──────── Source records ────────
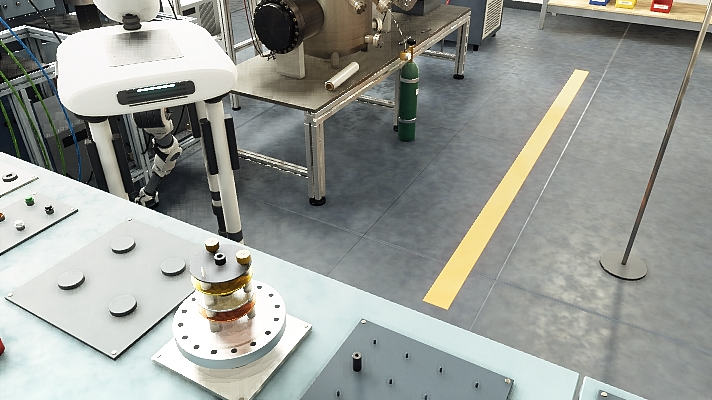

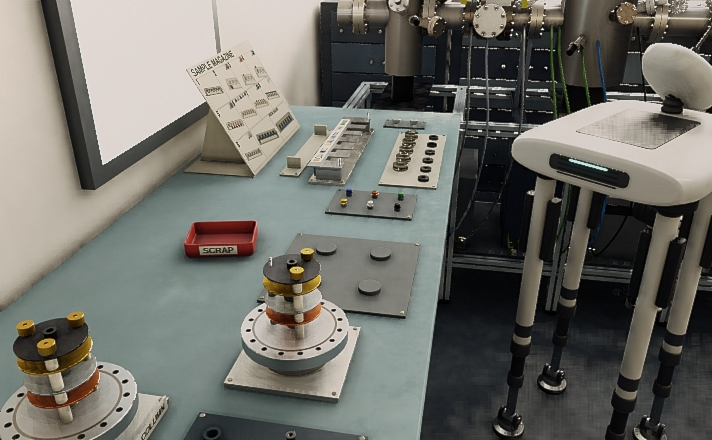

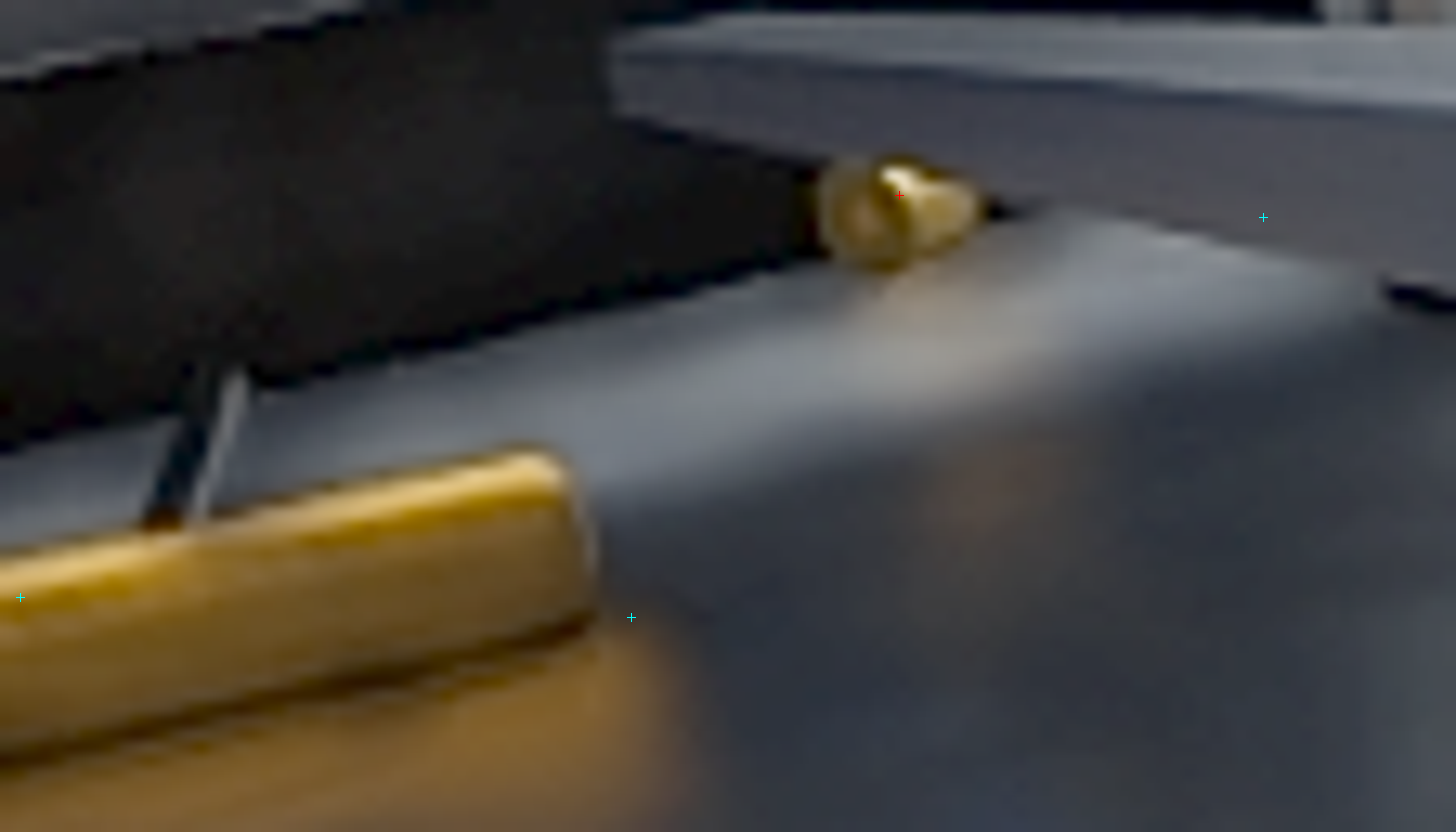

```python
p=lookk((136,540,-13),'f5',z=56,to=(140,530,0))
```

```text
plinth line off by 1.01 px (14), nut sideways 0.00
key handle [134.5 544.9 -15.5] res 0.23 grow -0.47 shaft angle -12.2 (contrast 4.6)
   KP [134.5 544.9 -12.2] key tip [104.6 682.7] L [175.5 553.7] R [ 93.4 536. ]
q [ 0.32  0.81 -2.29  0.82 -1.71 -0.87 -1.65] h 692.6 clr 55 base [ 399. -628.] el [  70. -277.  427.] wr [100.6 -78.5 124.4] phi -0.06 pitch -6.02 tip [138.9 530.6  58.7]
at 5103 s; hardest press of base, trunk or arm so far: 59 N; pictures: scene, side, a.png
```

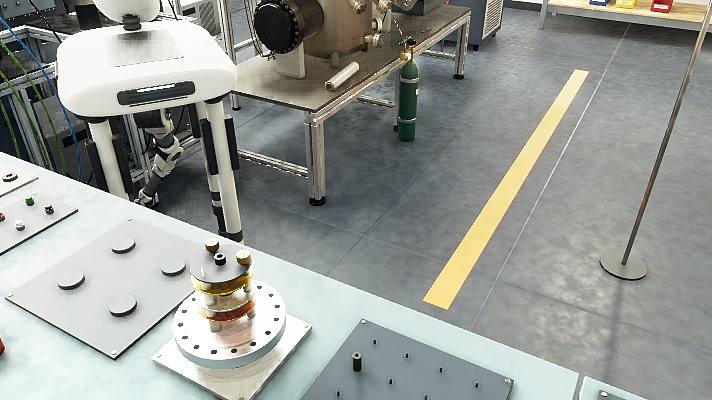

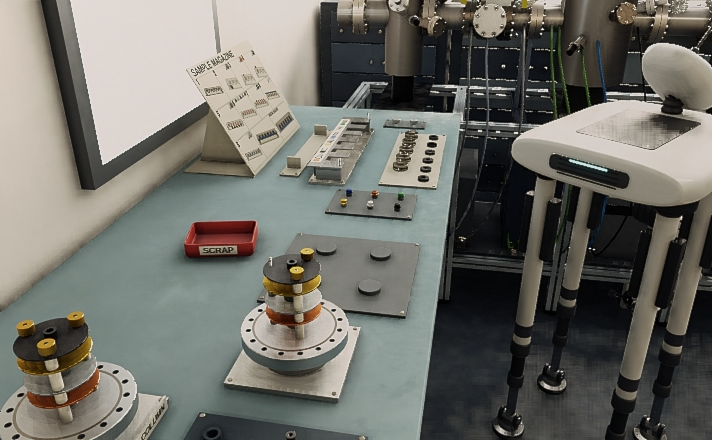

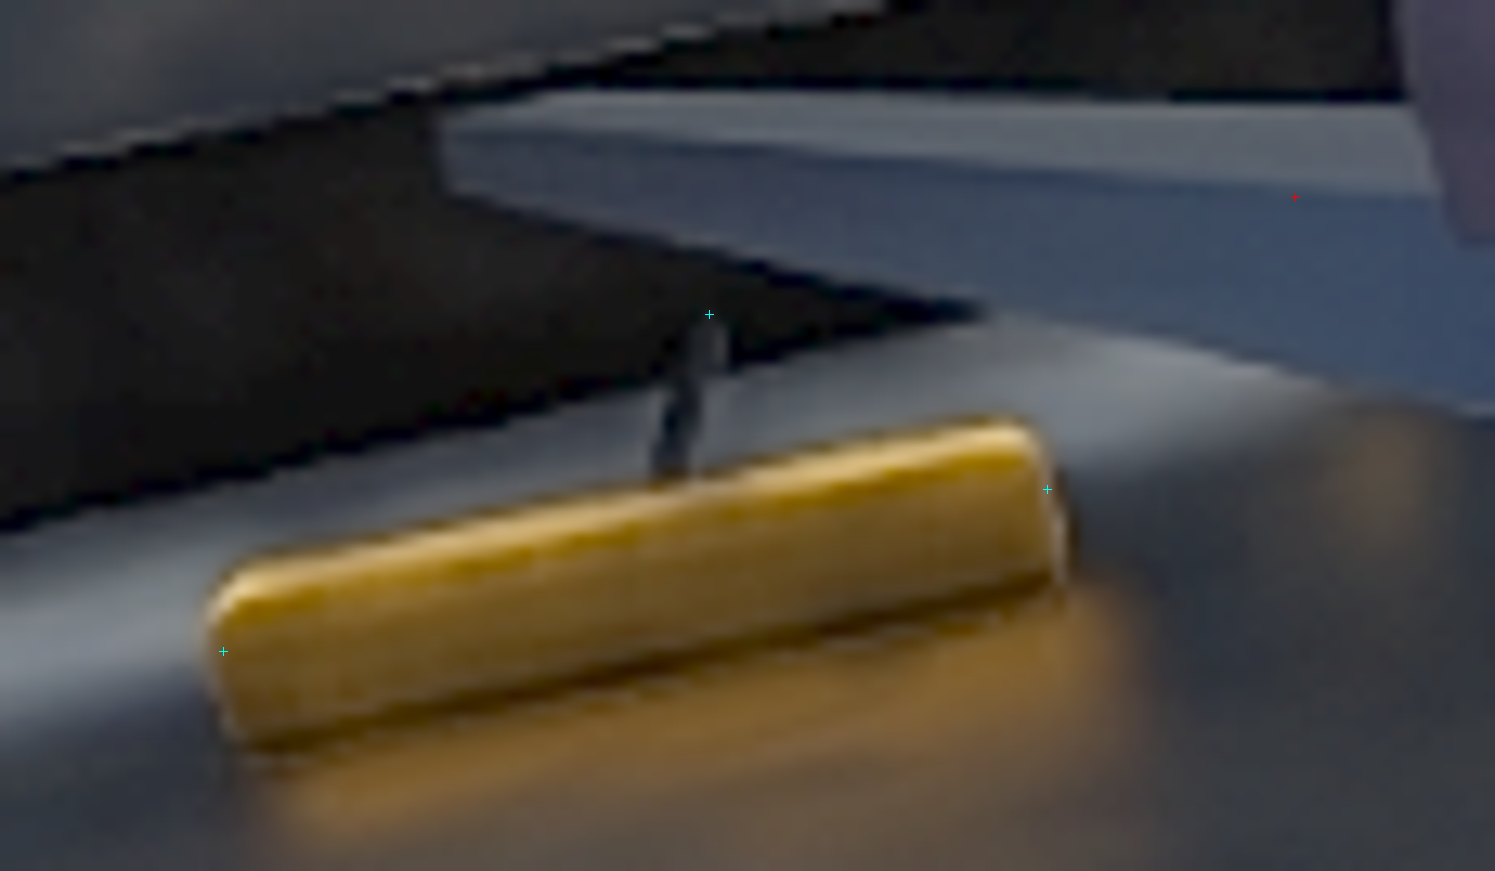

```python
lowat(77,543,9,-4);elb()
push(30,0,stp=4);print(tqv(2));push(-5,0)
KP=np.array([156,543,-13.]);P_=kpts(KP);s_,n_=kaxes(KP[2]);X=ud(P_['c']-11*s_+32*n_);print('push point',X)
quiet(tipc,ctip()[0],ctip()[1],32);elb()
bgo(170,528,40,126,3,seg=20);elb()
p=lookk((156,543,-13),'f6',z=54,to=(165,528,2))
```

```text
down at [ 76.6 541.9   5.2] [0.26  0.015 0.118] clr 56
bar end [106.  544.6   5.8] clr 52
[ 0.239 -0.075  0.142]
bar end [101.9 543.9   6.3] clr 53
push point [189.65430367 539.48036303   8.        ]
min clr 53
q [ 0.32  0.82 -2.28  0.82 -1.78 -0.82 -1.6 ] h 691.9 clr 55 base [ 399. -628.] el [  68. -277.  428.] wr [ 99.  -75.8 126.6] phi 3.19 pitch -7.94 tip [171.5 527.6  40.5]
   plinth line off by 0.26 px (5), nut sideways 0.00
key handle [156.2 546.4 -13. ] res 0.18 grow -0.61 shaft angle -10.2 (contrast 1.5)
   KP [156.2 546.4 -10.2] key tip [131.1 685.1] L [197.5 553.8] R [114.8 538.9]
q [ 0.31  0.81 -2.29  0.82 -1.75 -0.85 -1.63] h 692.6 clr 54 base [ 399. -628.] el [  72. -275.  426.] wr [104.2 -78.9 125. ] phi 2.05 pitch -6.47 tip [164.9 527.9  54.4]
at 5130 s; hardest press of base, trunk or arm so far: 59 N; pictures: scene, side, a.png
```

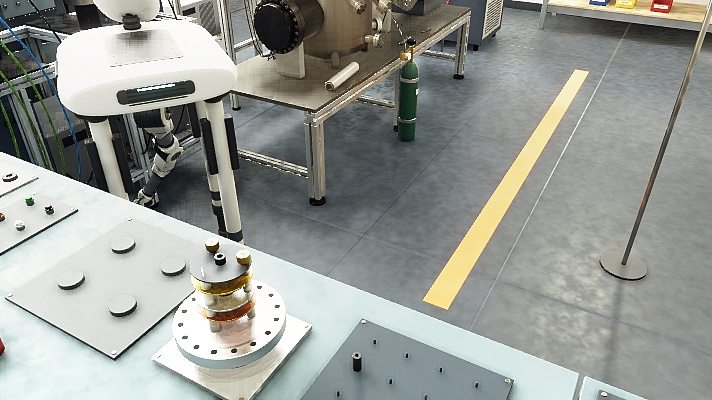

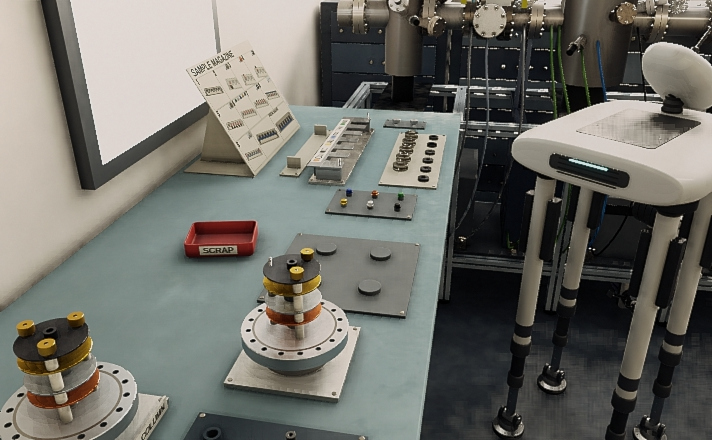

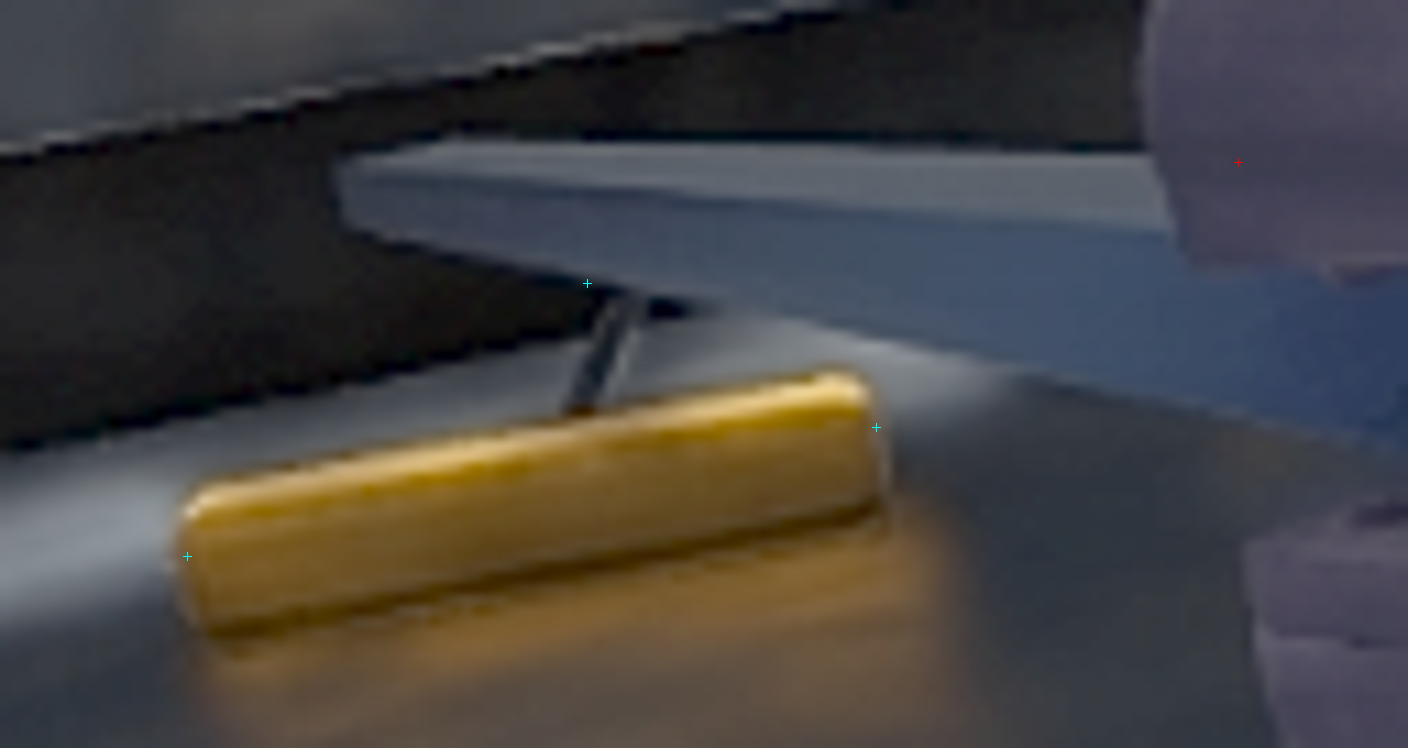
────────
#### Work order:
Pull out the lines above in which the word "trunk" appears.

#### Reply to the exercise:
at 5103 s; hardest press of base, trunk or arm so far: 59 N; pictures: scene, side, a.png
at 5130 s; hardest press of base, trunk or arm so far: 59 N; pictures: scene, side, a.png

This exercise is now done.